Glenn Power Rankings – January 2016

This is your opportunity to see what’s up and what’s down in the life of the butter boy himself, Glenn. It’s time for…



1. Ignoring Exhaustion 
Last month – #36

A touch of insomnia and a head full of “oh man’s” brought Glenn belt-to-belt with that bald bitch himself, Exhaustion, in January. He used to face this threat by pupating but now he only gently whines and attempts to push it into the pit using a Spotify playlist full of energy-laden jock jams. If you see him sleepy-eyed, fear not! He is now trained to ignore Exhaustion’s lullaby (a pretty rippin’ blues number featuring Ronnie Wood on pedal steel).

2. Plowin’ Through Groceries
Last month – #12

“Value” is a land mammal’s version of the sea’s unlimited bubbles, and nothing says “value” like making use of all the food (eaten or smeared) you bought from the store.

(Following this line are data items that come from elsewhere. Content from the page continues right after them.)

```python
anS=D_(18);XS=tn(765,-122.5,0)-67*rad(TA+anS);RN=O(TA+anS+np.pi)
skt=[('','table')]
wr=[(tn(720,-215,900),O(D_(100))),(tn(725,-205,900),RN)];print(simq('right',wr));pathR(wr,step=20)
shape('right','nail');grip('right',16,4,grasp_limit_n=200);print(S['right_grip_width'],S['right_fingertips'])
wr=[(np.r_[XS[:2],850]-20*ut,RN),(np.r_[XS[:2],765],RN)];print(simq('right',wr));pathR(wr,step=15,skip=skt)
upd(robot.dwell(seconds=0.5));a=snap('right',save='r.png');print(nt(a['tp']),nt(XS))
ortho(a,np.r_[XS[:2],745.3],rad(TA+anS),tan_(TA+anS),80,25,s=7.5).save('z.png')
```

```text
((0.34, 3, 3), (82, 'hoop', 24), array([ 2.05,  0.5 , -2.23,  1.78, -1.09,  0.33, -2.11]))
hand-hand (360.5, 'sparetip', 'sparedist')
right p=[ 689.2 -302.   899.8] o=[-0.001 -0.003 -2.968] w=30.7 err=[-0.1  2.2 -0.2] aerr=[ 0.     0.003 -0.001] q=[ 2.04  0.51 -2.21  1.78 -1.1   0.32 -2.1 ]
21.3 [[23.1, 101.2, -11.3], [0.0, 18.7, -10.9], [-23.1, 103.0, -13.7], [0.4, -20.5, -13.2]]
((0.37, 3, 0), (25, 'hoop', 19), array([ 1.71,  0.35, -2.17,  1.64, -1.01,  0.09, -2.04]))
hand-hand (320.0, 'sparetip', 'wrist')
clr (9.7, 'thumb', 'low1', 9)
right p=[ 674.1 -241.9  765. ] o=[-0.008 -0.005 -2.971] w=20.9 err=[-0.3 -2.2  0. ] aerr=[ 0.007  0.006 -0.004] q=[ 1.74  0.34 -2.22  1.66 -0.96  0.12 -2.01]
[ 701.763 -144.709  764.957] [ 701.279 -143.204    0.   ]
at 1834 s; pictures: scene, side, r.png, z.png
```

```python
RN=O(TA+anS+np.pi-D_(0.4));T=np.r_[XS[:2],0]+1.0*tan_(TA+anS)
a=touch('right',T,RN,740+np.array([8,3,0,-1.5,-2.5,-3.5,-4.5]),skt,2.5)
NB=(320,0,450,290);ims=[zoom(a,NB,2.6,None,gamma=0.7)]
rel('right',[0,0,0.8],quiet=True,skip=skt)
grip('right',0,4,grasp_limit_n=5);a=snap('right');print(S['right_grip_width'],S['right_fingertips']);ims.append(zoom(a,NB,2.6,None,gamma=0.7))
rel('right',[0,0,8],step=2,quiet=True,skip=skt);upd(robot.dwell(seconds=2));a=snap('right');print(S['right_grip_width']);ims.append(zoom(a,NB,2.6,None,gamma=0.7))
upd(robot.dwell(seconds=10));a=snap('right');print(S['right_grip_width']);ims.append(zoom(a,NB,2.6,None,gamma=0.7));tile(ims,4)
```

Due to a decrease in “Fear Meals Won’t Taste Good” (last month’s #49), Glenn’s groceries are flying out the fridge and into one of the many pans he’s accumulated over the years thanks to miscommunication between loved ones when it comes to gift ideas.

3. Small glasses of milk
Last month – #98

By re-discovering a perfectly sized Ghostbusters 2 juice glass that can be filled to the brim without costing him the carton, coupled with a re-engagement with the guilt-free quench that a cool glass of skim provides, Glenn is back sippin’ cow tea before bed.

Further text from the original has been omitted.